The CNX Nifty is currently trading at 11240.05, down by 44.25 points or 0.39% after trading in a range of 11239.00 and 11310.95. There were 9 stocks advancing against 41 stocks declining on the index.

The top gainers on Nifty were ICICI Bank up by 3.44%, HCL Technologies up by 1.55%, TCS up by 1.22%, Infosys up by 0.93% and Tech Mahindra up by 0.92%. On the flip side, Indiabulls Housing Finance down by 6.62%, Bajaj Auto down by 4.25%, Vedanta down by 3.29%, Hero MotoCorp down by 3.24% and JSW Steel down by 3.06% were the top losers.

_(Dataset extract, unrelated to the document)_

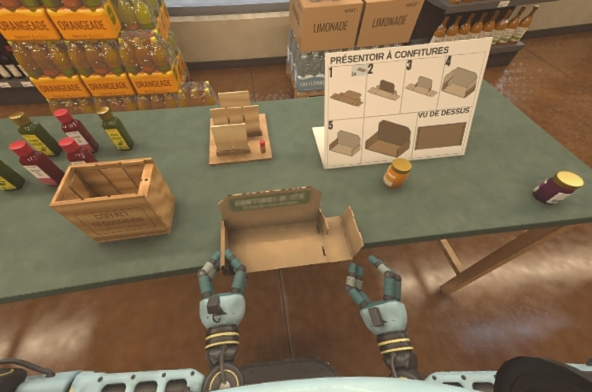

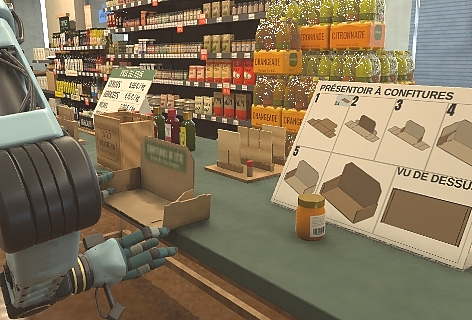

Asian markets were trading mostly in red; Nikkei 225 declined 84.78 points or 0.39% to 21,573.37, Straits Times shed 21.38 points or 0.64% to 3,342.38. Hang Seng slipped 340.91 points or 1.20% to 28,056.83, Kospi tumbled 29.72 points or 1.44% to 2,036.54, Jakarta Composite decreased 20.40 points or 0.32% to 6,304.84 and Shanghai Composite was down by 4.04 points or 0.14% to 2,940. On the flip side, Taiwan Weighted was up by 3.11 points or 0.03% to 10,895.09.